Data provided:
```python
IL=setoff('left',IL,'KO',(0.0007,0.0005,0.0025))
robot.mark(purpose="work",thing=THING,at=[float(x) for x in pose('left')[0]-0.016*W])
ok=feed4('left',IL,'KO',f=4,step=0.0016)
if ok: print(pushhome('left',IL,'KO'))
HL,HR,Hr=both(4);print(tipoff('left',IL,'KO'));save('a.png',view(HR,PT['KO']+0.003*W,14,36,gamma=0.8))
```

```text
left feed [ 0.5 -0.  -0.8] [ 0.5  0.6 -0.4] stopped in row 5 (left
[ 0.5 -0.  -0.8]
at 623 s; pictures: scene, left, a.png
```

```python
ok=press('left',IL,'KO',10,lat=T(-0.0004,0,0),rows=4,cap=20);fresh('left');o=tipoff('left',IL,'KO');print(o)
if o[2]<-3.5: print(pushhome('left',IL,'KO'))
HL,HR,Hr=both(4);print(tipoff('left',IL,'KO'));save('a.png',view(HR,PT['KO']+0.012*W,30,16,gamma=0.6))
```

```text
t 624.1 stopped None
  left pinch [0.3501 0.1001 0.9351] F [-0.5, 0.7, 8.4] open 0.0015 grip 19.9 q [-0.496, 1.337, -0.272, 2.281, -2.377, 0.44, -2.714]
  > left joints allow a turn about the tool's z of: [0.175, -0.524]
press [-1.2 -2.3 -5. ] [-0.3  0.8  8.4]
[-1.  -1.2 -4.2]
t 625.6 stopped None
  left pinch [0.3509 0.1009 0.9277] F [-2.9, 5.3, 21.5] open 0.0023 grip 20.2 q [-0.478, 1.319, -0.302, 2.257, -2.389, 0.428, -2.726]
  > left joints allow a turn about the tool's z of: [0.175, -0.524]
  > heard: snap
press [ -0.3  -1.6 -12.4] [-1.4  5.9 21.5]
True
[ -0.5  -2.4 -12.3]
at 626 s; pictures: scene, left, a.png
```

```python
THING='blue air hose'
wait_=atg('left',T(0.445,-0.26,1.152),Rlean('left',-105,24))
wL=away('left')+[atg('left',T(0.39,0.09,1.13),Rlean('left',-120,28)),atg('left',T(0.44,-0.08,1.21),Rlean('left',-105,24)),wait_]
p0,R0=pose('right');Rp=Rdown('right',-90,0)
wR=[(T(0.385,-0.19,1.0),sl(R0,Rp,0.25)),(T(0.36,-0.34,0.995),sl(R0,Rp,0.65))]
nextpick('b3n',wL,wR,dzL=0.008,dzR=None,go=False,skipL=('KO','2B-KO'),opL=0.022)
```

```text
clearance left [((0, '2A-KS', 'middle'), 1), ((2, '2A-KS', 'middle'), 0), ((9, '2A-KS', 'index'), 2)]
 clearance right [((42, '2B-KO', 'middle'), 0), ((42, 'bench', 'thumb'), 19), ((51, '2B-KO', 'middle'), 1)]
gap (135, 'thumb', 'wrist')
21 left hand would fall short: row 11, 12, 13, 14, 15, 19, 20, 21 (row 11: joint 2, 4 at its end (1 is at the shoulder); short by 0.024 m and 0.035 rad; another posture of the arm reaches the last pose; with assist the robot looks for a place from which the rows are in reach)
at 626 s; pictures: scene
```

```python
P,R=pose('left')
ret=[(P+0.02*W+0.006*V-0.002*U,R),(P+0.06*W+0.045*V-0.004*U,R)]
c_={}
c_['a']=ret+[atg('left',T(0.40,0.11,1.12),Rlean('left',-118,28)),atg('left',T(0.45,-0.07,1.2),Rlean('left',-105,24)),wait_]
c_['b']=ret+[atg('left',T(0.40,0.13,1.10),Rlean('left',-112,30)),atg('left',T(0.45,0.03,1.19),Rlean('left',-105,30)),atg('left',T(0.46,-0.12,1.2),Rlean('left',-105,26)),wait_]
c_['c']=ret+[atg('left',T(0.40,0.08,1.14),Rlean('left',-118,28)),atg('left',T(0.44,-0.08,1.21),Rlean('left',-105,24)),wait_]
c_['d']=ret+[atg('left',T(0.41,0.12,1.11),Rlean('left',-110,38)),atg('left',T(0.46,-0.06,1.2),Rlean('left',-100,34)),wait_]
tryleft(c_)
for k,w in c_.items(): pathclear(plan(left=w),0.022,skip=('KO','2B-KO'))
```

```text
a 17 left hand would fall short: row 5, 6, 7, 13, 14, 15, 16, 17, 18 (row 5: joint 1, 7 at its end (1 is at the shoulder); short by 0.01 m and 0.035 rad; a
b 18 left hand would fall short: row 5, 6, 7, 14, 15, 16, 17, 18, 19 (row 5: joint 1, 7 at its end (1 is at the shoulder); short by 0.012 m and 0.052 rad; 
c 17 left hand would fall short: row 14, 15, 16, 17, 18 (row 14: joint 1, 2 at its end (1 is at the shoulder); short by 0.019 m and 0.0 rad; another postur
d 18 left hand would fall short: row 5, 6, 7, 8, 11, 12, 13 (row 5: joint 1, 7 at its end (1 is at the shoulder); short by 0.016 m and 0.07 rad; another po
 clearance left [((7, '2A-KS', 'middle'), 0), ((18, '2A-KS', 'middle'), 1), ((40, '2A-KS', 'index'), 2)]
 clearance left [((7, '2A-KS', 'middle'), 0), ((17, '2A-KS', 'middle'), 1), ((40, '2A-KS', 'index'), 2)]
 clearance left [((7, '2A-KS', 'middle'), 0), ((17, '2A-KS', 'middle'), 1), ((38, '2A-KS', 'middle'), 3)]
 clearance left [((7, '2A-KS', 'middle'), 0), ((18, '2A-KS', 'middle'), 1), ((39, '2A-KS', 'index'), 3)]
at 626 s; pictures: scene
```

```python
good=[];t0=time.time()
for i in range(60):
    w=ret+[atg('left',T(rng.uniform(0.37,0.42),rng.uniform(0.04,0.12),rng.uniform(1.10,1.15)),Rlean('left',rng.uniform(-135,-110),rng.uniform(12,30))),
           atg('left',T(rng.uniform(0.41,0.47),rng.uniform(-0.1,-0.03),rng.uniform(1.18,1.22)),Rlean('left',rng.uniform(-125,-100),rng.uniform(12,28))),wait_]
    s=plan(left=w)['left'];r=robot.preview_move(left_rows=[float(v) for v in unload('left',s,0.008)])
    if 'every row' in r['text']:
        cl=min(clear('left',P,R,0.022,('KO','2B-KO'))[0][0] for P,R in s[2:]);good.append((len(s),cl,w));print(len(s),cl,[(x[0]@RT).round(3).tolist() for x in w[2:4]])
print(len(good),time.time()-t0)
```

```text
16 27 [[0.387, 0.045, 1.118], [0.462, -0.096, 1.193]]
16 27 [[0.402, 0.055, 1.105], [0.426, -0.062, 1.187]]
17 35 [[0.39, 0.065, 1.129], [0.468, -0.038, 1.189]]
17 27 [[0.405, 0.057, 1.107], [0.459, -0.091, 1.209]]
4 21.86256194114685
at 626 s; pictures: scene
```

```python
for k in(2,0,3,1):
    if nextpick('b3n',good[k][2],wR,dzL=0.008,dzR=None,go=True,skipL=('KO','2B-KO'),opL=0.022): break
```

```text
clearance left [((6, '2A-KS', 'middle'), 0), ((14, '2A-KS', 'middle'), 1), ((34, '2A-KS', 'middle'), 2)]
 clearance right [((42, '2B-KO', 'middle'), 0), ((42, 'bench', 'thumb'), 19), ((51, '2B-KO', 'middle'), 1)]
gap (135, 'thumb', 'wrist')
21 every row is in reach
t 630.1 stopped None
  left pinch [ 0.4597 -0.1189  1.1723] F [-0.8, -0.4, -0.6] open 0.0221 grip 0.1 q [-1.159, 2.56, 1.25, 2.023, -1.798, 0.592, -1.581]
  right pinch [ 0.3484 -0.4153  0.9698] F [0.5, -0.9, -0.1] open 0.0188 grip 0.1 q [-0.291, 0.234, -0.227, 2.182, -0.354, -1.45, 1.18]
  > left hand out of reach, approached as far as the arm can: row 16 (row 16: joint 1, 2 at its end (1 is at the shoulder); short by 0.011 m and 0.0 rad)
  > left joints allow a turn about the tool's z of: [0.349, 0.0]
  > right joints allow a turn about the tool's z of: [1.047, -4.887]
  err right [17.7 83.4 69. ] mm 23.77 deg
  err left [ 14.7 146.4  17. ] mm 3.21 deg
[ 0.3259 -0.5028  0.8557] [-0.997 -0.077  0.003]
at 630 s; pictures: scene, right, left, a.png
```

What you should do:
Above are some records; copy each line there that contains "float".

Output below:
robot.mark(purpose="work",thing=THING,at=[float(x) for x in pose('left')[0]-0.016*W])
    s=plan(left=w)['left'];r=robot.preview_move(left_rows=[float(v) for v in unload('left',s,0.008)])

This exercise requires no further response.